Fransa'nın en yüksek idari mahkemesi, siyasi gerilimi körükleyen bir kararla Perşembe günü kadınların resmi futbol maçlarında başörtüsü takıp giyemeyeceğine karar verecek. Dava, aşırı sağın anketlerde üst sıralara çıkması ve Cumhurbaşkanı Emmanuel Macron'un partisi de dahil olmak üzere ana akım oluşumları devletin laik ilkeleri hakkında sert konuşmaya sevk etmesiyle ortaya çıktı.
"Başörtüsü" olarak adlandırılan bir grup Müslüman kadın futbolcu, şu anda müsabakalarda başörtüsünün yanı sıra "siyasi, felsefi, dini veya sendikal mensubiyeti açıkça gösteren herhangi bir işaret veya kıyafet" ile ilgili kuralları olan Fransız Futbol Federasyonu'na (FFF) karşı eylem başlattı.

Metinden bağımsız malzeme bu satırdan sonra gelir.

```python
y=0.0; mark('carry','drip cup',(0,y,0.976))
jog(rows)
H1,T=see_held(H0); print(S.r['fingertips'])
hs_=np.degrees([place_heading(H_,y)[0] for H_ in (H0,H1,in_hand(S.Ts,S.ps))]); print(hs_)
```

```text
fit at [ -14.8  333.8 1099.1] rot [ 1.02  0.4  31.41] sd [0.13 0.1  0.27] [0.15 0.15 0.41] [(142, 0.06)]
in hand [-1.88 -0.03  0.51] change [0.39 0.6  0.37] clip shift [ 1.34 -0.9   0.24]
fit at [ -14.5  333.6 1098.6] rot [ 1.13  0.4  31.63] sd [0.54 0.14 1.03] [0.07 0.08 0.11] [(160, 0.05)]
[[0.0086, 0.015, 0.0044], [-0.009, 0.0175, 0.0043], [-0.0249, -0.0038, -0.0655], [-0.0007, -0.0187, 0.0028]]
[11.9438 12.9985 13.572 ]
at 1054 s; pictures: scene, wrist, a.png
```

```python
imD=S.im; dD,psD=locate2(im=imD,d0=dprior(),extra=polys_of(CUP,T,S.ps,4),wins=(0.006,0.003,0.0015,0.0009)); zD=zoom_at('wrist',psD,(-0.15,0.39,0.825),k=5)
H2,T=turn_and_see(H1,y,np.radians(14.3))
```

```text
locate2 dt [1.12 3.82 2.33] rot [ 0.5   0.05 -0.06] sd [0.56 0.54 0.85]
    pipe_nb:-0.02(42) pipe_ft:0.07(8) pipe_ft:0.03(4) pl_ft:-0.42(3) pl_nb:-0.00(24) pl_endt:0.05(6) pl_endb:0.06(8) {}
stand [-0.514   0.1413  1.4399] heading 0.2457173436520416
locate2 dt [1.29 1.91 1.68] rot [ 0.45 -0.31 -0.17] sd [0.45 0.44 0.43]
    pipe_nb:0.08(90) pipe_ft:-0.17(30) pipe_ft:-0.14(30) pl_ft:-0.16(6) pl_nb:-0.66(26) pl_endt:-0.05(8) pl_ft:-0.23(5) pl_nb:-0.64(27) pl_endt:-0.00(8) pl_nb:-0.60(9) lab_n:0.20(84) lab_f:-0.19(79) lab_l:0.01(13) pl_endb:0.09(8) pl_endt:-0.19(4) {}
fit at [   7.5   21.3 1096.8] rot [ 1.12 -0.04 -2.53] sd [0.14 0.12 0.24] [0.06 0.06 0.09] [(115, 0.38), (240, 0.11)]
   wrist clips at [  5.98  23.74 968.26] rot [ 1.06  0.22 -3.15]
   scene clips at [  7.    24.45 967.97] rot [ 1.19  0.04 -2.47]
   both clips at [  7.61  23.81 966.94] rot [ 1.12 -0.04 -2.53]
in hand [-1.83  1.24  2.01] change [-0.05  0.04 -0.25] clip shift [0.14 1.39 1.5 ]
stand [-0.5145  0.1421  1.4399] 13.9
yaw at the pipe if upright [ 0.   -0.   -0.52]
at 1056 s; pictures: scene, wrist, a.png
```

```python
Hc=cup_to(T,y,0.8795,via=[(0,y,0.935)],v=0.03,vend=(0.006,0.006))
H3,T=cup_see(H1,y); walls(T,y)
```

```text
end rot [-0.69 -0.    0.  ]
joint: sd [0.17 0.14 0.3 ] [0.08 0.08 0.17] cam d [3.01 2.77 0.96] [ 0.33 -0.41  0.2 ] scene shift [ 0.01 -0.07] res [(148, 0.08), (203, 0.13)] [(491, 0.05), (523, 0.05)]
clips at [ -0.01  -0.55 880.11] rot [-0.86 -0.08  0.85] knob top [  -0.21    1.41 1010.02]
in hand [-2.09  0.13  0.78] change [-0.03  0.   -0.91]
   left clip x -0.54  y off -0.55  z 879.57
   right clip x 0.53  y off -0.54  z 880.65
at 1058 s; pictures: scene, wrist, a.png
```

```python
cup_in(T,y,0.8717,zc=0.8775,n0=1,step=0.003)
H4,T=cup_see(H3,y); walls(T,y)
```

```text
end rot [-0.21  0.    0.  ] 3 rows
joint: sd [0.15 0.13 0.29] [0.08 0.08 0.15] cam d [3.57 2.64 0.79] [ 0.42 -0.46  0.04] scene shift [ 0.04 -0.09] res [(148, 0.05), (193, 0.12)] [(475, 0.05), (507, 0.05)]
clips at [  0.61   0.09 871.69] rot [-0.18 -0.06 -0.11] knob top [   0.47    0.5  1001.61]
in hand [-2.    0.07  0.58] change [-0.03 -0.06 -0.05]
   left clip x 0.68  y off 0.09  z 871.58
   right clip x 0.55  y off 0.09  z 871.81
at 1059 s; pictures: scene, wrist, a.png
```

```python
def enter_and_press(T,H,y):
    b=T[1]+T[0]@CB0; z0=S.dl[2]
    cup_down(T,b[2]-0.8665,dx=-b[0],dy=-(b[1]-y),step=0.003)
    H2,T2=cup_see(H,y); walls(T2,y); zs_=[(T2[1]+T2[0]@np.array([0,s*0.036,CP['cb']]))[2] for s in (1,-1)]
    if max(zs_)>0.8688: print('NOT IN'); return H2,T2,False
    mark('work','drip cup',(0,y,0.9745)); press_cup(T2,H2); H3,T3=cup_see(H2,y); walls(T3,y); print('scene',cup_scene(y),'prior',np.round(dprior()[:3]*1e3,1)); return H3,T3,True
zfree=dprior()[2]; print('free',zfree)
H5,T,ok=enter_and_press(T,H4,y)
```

Kolektif, Pazartesi günü, davanın görüldüğü Fransa Anayasa Konseyi'ndeki bir duruşma sırasında, eyaletin hukuk danışmanının kuralın haksız olduğu sonucuna varmasıyla destek aldı.
Sert bir kanun ve düzen taraftarı olan İçişleri Bakanı Gerald Darmanin Salı günü, "(yargıçların) spor sahalarında tarafsızlığı savunan cumhuriyet için derinden umut ediyorum" dedi.
Darmanin, "Hijabeusların" cumhuriyete bir "dayak" vermeyi umduklarını da sözlerine ekledi.
"Spor yaparken dini kıyafet giymemelisiniz... futbol oynarken karşınızdaki kişinin dinini bilmenize gerek yok" dedi.
Muhafazakar Cumhuriyetçiler partisinden ve aşırı sağcı Ulusal Birlik'ten başka sesler de devreye girdi.
Aşırı sağcı lider Marine Le Pen Twitter'da şunları yazdı: "Sporda başörtüsüne hayır. Buna saygı gösterilmesini sağlamak için bir yasa çıkaracağız."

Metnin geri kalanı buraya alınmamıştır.